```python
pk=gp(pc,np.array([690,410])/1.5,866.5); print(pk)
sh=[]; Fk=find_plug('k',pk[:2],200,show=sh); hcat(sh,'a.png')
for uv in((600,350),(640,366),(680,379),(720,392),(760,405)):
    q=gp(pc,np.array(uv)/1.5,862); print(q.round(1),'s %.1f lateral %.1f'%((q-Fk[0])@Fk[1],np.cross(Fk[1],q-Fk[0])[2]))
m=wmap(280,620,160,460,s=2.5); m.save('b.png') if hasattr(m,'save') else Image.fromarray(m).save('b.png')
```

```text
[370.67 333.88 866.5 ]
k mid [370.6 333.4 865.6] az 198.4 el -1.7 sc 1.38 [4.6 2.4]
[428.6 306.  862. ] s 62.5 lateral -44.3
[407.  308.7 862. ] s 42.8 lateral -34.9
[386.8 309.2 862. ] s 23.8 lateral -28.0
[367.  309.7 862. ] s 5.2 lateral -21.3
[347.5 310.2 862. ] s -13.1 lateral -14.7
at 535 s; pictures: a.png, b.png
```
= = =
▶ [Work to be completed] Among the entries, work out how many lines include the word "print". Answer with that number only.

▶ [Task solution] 2